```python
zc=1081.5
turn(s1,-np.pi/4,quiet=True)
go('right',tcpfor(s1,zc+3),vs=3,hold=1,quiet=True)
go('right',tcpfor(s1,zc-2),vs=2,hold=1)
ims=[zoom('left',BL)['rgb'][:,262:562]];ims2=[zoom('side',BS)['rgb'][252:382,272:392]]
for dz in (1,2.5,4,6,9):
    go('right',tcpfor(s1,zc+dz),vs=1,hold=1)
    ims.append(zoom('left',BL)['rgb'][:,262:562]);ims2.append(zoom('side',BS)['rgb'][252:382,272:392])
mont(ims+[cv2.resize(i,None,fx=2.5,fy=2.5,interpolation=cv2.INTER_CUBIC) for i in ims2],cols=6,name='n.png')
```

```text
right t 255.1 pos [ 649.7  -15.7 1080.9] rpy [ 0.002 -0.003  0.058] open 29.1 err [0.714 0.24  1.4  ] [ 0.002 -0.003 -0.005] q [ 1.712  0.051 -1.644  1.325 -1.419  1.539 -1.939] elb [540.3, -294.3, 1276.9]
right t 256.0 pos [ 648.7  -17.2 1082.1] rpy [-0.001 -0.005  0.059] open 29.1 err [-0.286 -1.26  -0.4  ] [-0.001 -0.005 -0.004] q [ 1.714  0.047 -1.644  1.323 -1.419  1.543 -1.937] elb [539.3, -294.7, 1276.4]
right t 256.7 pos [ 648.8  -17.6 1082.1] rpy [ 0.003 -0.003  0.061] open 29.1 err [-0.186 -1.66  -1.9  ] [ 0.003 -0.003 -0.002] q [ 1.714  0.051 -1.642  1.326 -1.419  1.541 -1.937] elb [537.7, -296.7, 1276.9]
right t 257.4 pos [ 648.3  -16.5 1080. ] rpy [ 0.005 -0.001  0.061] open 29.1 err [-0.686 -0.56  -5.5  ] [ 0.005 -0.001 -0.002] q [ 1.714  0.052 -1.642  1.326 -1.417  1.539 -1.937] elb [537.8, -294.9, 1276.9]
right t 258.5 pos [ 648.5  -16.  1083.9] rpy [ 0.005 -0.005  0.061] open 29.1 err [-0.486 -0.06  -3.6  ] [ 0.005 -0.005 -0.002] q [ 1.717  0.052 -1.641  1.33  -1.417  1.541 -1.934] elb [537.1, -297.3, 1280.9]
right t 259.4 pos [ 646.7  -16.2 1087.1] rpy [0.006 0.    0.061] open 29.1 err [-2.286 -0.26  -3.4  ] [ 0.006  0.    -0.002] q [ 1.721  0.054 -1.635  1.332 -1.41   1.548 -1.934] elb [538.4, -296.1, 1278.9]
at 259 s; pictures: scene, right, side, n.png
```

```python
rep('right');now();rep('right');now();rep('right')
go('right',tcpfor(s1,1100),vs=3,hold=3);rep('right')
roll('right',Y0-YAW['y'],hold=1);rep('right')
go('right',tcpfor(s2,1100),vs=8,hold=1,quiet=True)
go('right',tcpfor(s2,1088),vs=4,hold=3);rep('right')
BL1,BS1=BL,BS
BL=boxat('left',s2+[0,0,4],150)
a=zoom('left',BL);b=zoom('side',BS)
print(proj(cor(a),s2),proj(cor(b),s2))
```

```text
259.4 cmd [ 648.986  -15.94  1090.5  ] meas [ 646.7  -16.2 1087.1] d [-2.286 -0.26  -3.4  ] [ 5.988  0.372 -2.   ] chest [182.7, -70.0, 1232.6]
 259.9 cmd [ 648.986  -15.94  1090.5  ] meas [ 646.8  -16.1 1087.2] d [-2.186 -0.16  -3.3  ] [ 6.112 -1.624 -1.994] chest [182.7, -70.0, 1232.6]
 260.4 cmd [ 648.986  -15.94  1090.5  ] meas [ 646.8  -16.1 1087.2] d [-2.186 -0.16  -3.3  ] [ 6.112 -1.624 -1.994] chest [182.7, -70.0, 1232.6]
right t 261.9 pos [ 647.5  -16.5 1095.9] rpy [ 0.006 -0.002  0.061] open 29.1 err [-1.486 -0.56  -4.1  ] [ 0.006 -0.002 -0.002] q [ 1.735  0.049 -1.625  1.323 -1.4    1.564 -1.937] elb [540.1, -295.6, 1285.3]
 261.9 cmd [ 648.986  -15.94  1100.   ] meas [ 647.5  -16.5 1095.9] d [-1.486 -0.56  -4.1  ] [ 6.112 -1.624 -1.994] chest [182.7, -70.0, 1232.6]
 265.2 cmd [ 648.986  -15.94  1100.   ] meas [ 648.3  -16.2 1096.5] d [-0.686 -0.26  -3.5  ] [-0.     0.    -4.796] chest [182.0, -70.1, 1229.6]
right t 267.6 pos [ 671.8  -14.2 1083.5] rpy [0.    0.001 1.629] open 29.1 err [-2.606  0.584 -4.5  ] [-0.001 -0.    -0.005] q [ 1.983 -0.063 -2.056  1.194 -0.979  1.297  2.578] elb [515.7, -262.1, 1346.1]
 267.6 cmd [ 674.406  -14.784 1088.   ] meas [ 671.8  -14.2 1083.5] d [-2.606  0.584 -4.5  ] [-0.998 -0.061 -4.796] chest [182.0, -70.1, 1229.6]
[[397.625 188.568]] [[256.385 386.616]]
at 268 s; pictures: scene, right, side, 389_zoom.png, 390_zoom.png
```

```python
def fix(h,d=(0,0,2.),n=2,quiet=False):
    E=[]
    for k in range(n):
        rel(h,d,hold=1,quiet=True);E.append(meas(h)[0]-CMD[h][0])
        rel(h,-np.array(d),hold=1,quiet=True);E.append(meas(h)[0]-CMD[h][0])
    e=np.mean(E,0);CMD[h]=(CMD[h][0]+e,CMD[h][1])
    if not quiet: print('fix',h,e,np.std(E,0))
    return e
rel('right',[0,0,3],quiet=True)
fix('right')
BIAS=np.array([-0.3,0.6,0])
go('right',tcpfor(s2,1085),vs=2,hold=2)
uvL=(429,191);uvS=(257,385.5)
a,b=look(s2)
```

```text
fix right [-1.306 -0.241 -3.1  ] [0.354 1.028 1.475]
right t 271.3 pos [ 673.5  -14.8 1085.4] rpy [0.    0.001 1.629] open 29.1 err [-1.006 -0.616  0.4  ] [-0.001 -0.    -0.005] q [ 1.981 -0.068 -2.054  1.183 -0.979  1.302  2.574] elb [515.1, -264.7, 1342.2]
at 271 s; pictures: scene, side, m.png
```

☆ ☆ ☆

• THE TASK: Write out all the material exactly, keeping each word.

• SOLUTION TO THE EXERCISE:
```python
zc=1081.5
turn(s1,-np.pi/4,quiet=True)
go('right',tcpfor(s1,zc+3),vs=3,hold=1,quiet=True)
go('right',tcpfor(s1,zc-2),vs=2,hold=1)
ims=[zoom('left',BL)['rgb'][:,262:562]];ims2=[zoom('side',BS)['rgb'][252:382,272:392]]
for dz in (1,2.5,4,6,9):
    go('right',tcpfor(s1,zc+dz),vs=1,hold=1)
    ims.append(zoom('left',BL)['rgb'][:,262:562]);ims2.append(zoom('side',BS)['rgb'][252:382,272:392])
mont(ims+[cv2.resize(i,None,fx=2.5,fy=2.5,interpolation=cv2.INTER_CUBIC) for i in ims2],cols=6,name='n.png')
```

```text
right t 255.1 pos [ 649.7  -15.7 1080.9] rpy [ 0.002 -0.003  0.058] open 29.1 err [0.714 0.24  1.4  ] [ 0.002 -0.003 -0.005] q [ 1.712  0.051 -1.644  1.325 -1.419  1.539 -1.939] elb [540.3, -294.3, 1276.9]
right t 256.0 pos [ 648.7  -17.2 1082.1] rpy [-0.001 -0.005  0.059] open 29.1 err [-0.286 -1.26  -0.4  ] [-0.001 -0.005 -0.004] q [ 1.714  0.047 -1.644  1.323 -1.419  1.543 -1.937] elb [539.3, -294.7, 1276.4]
right t 256.7 pos [ 648.8  -17.6 1082.1] rpy [ 0.003 -0.003  0.061] open 29.1 err [-0.186 -1.66  -1.9  ] [ 0.003 -0.003 -0.002] q [ 1.714  0.051 -1.642  1.326 -1.419  1.541 -1.937] elb [537.7, -296.7, 1276.9]
right t 257.4 pos [ 648.3  -16.5 1080. ] rpy [ 0.005 -0.001  0.061] open 29.1 err [-0.686 -0.56  -5.5  ] [ 0.005 -0.001 -0.002] q [ 1.714  0.052 -1.642  1.326 -1.417  1.539 -1.937] elb [537.8, -294.9, 1276.9]
right t 258.5 pos [ 648.5  -16.  1083.9] rpy [ 0.005 -0.005  0.061] open 29.1 err [-0.486 -0.06  -3.6  ] [ 0.005 -0.005 -0.002] q [ 1.717  0.052 -1.641  1.33  -1.417  1.541 -1.934] elb [537.1, -297.3, 1280.9]
right t 259.4 pos [ 646.7  -16.2 1087.1] rpy [0.006 0.    0.061] open 29.1 err [-2.286 -0.26  -3.4  ] [ 0.006  0.    -0.002] q [ 1.721  0.054 -1.635  1.332 -1.41   1.548 -1.934] elb [538.4, -296.1, 1278.9]
at 259 s; pictures: scene, right, side, n.png
```

```python
rep('right');now();rep('right');now();rep('right')
go('right',tcpfor(s1,1100),vs=3,hold=3);rep('right')
roll('right',Y0-YAW['y'],hold=1);rep('right')
go('right',tcpfor(s2,1100),vs=8,hold=1,quiet=True)
go('right',tcpfor(s2,1088),vs=4,hold=3);rep('right')
BL1,BS1=BL,BS
BL=boxat('left',s2+[0,0,4],150)
a=zoom('left',BL);b=zoom('side',BS)
print(proj(cor(a),s2),proj(cor(b),s2))
```

```text
259.4 cmd [ 648.986  -15.94  1090.5  ] meas [ 646.7  -16.2 1087.1] d [-2.286 -0.26  -3.4  ] [ 5.988  0.372 -2.   ] chest [182.7, -70.0, 1232.6]
 259.9 cmd [ 648.986  -15.94  1090.5  ] meas [ 646.8  -16.1 1087.2] d [-2.186 -0.16  -3.3  ] [ 6.112 -1.624 -1.994] chest [182.7, -70.0, 1232.6]
 260.4 cmd [ 648.986  -15.94  1090.5  ] meas [ 646.8  -16.1 1087.2] d [-2.186 -0.16  -3.3  ] [ 6.112 -1.624 -1.994] chest [182.7, -70.0, 1232.6]
right t 261.9 pos [ 647.5  -16.5 1095.9] rpy [ 0.006 -0.002  0.061] open 29.1 err [-1.486 -0.56  -4.1  ] [ 0.006 -0.002 -0.002] q [ 1.735  0.049 -1.625  1.323 -1.4    1.564 -1.937] elb [540.1, -295.6, 1285.3]
 261.9 cmd [ 648.986  -15.94  1100.   ] meas [ 647.5  -16.5 1095.9] d [-1.486 -0.56  -4.1  ] [ 6.112 -1.624 -1.994] chest [182.7, -70.0, 1232.6]
 265.2 cmd [ 648.986  -15.94  1100.   ] meas [ 648.3  -16.2 1096.5] d [-0.686 -0.26  -3.5  ] [-0.     0.    -4.796] chest [182.0, -70.1, 1229.6]
right t 267.6 pos [ 671.8  -14.2 1083.5] rpy [0.    0.001 1.629] open 29.1 err [-2.606  0.584 -4.5  ] [-0.001 -0.    -0.005] q [ 1.983 -0.063 -2.056  1.194 -0.979  1.297  2.578] elb [515.7, -262.1, 1346.1]
 267.6 cmd [ 674.406  -14.784 1088.   ] meas [ 671.8  -14.2 1083.5] d [-2.606  0.584 -4.5  ] [-0.998 -0.061 -4.796] chest [182.0, -70.1, 1229.6]
[[397.625 188.568]] [[256.385 386.616]]
at 268 s; pictures: scene, right, side, 389_zoom.png, 390_zoom.png
```

```python
def fix(h,d=(0,0,2.),n=2,quiet=False):
    E=[]
    for k in range(n):
        rel(h,d,hold=1,quiet=True);E.append(meas(h)[0]-CMD[h][0])
        rel(h,-np.array(d),hold=1,quiet=True);E.append(meas(h)[0]-CMD[h][0])
    e=np.mean(E,0);CMD[h]=(CMD[h][0]+e,CMD[h][1])
    if not quiet: print('fix',h,e,np.std(E,0))
    return e
rel('right',[0,0,3],quiet=True)
fix('right')
BIAS=np.array([-0.3,0.6,0])
go('right',tcpfor(s2,1085),vs=2,hold=2)
uvL=(429,191);uvS=(257,385.5)
a,b=look(s2)
```

```text
fix right [-1.306 -0.241 -3.1  ] [0.354 1.028 1.475]
right t 271.3 pos [ 673.5  -14.8 1085.4] rpy [0.    0.001 1.629] open 29.1 err [-1.006 -0.616  0.4  ] [-0.001 -0.    -0.005] q [ 1.981 -0.068 -2.054  1.183 -0.979  1.302  2.574] elb [515.1, -264.7, 1342.2]
at 271 s; pictures: scene, side, m.png
```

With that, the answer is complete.